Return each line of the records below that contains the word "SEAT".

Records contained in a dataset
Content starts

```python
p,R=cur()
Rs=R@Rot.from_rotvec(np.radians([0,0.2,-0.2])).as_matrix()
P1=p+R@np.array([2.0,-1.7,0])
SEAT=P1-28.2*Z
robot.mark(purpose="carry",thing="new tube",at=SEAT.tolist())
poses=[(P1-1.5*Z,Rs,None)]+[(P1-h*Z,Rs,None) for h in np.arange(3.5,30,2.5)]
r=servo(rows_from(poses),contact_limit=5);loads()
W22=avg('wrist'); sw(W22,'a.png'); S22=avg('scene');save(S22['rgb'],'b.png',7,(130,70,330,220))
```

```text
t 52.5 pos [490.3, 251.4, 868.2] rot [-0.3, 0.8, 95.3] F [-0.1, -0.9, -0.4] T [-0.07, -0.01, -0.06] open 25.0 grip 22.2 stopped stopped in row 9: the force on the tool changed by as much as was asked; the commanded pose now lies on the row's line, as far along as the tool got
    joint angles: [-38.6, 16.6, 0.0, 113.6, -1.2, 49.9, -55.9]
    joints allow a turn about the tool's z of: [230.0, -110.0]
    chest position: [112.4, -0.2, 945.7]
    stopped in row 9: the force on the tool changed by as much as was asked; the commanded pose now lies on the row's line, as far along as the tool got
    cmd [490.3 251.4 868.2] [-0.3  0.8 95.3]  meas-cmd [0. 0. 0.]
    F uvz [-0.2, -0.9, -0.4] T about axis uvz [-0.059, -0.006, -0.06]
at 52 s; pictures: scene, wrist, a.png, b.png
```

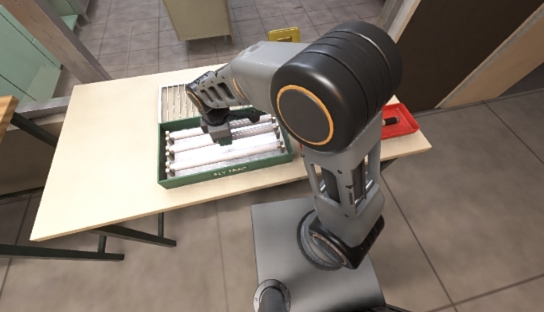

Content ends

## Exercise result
SEAT=P1-28.2*Z
robot.mark(purpose="carry",thing="new tube",at=SEAT.tolist())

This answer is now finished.